MINNEAPOLIS – For Rabbi Asher Zeilingold, a request by Canadian Pacific Railway to help recover kosher canola salad oil this week from a derailed tank car is just another day at the office.
And while not part of Randy Hansen’s usual duties as a CPR damage prevention and claim service specialist in Minneapolis, this isn’t the first time he has had to request the services of a rabbi to help recover a kosher product involved in a derailment.
In 1998, Hansen summoned a rabbi from Fargo, N.D., to help transfer another load of kosher canola oil from a derailed tank car in Thief River Falls in northwestern Minnesota. That rabbi has since moved away, so Hansen this time turned to Rabbi Zeilingold, leader of Adath Israel Synagogue in St. Paul.
Rabbi Zeilingold has assigned Rabbi Yosef Grossbaum, one of three other rabbis at United Mehadrin Kosher, a kosher-certifying organization, to travel on Thursday to Thief River Falls to assist in the transfer of more than 185,000 pounds of salad oil-grade canola.
The rabbi’s involvement in the transfer process is often misunderstood, said Brenda Haist, transportation specialist for the shipper, CanAmera Foods of Oakville, Ontario, a suburb of Toronto.

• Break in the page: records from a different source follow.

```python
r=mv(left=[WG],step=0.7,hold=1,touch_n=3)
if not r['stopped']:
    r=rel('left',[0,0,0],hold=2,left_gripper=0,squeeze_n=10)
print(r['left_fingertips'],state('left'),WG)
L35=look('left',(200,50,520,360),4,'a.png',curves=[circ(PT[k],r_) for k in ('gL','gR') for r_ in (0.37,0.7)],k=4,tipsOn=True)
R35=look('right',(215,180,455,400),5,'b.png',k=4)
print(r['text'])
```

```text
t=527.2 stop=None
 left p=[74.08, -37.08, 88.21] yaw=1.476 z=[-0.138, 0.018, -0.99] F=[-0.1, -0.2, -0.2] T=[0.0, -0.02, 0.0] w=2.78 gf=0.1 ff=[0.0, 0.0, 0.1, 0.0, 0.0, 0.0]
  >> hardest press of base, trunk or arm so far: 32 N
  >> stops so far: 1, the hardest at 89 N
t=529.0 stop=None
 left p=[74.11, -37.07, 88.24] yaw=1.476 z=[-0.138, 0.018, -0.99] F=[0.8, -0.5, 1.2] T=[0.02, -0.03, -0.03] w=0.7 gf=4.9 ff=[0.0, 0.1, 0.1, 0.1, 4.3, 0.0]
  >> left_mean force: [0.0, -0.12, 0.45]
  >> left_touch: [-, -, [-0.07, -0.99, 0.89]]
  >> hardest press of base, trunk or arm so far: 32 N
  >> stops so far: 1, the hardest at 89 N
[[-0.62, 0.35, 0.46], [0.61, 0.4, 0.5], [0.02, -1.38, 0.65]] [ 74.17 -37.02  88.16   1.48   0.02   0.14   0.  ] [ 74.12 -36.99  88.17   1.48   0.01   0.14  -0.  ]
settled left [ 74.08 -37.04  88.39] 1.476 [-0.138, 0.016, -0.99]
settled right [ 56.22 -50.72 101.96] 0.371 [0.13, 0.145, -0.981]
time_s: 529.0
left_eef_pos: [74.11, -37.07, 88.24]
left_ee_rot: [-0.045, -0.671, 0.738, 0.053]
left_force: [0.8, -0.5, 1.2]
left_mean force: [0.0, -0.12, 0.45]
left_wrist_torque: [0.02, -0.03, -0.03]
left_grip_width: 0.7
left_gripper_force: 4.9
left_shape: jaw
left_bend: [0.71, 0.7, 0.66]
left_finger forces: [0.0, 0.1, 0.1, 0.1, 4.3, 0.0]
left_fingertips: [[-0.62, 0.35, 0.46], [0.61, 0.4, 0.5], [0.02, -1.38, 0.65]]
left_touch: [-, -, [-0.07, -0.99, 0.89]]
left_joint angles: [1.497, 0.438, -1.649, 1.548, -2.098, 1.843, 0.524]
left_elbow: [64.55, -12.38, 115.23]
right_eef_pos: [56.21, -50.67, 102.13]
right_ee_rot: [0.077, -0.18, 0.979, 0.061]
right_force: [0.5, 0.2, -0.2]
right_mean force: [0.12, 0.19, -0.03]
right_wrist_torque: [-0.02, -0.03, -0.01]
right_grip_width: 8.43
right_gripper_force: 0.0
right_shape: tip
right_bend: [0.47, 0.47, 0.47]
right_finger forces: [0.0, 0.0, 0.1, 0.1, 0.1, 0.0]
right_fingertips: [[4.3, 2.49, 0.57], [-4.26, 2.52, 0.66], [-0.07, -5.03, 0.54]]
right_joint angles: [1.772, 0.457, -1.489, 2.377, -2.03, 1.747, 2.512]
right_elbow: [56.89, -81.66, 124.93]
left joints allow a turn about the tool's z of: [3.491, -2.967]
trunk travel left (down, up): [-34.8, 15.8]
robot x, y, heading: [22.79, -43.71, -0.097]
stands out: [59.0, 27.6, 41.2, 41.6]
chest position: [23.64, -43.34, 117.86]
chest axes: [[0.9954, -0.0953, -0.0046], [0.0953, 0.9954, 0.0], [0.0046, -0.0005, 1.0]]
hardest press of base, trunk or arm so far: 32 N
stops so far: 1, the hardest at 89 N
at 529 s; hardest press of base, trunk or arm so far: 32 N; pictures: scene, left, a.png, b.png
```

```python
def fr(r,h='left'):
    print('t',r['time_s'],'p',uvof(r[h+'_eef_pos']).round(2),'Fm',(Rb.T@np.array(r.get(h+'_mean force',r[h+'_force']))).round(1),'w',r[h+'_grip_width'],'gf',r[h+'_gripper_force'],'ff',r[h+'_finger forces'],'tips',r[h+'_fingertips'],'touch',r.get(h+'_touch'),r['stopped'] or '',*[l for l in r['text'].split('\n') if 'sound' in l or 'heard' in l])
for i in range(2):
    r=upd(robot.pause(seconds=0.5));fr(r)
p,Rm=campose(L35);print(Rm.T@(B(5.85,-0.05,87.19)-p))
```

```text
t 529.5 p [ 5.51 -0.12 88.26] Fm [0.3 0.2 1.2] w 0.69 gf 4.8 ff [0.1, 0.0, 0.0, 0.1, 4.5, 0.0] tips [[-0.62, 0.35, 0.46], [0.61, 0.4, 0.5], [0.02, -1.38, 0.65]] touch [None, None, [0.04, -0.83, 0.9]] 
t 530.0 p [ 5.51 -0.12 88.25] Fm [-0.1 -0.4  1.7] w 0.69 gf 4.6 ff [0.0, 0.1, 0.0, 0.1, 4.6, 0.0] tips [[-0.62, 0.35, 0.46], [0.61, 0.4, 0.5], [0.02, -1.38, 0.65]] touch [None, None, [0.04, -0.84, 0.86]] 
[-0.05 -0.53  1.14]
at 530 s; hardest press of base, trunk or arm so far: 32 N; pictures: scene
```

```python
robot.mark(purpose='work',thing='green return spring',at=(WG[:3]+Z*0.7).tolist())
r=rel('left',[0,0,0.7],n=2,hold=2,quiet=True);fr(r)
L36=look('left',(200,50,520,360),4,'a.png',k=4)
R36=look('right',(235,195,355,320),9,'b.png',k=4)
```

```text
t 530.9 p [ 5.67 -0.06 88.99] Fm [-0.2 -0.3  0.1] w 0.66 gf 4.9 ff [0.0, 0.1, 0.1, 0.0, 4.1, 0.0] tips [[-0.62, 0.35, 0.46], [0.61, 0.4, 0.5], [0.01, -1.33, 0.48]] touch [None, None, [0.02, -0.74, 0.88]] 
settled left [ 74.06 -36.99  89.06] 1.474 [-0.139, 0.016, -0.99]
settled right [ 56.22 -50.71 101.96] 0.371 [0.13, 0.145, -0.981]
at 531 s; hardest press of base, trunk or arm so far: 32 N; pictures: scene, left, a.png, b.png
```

“He’s not going to get on top of the car with a tent and chant,” Haist said. Instead, she said the rabbi’s involvement is hands-on.
Rabbi Grossbaum will have to certify as kosher a food-grade pump and hoses before they are used to transfer CanAmera Foods’ canola oil from the derailed kosher tank car into another kosher tank car. The canola oil will be returned to CanAmera’s kosher plant in Altona, Manitoba, for re-processing in accordance with the company’s policies to ensure the quality of its food-grade products.
The kosher-certification process is required to render food ritually fit according to Jewish law.
When CPR’s Randy Hansen was involved with recovery of kosher canola oil from another derailed car in 1998, a rabbi instructed a railroad contractor in how to prepare a food-grade pump and hoses for the transfer.
The rabbi used tongs to pick up a piece of ballast from the railroad tracks, held it over a flame to sterilize it and dropped the large rock into a 55-gallon drum of boiling water, causing the water to flow over the rim to sterilize it, Hansen said. The rabbi then poured the hot water into the pump and pumped it through the hoses before attaching the hoses to two tank cars for the transfer.
In the latest case, the canola oil will have to be heated for several hours in the tank car before the transfer can be started around 5 p.m. Thursday. Even though the tank car has two insulated jackets, the oil will have turned to gel after sitting for nearly three weeks in subzero weather. Steam will be piped to coils between the inner and outer insulated jackets, heating the coils to warm the canola, Hansen said.
When this derailment occurred Feb. 8 at Karlstad, Hansen knew right away to contact fellow damage prevention and claim services specialist Ron Van Deusen, who was at the scene about 30 miles northwest of Thief River Falls.
“I called it to my partner’s attention that day that this might be kosher oil, so we’ve got to watch it,” said Hansen, whose job sometimes involves taking unusual steps to recover derailed loads for the railroad’s customers.
Canola oil is frequently being processed these days as a kosher product for ease of doing business with all customers.
Indeed, the demand for kosher food has grown, said Rabbi Zeilingold, chief administrator of United Mehadrin Kosher, which works with about 150 food companies. Mehadrin (pronounced Muh-HAH’-drin) means best or highest level, and UMK follows the highest rules for kosher certification, making its certification universally accepted by all Jewish groups. Rabbi Zeilingold oversees three rabbis who work full time certifying everything from food-processing plants to barges to tanker trucks and equipment involved in food handling.
“Doing the kosherizing takes us to places far away,” Rabbi Zeilingold said. The rabbis travel to Europe several times a year and have gone even to Japan to certify food-processing plants as kosher.
“They’ll pretty much consider that an everyday assignment to go to Thief River Falls,” said Rabbi Zeilingold, whose most exotic assignment ever was going to Alaska’s Aleutian Islands to certify an imitation lobster product made from pollack.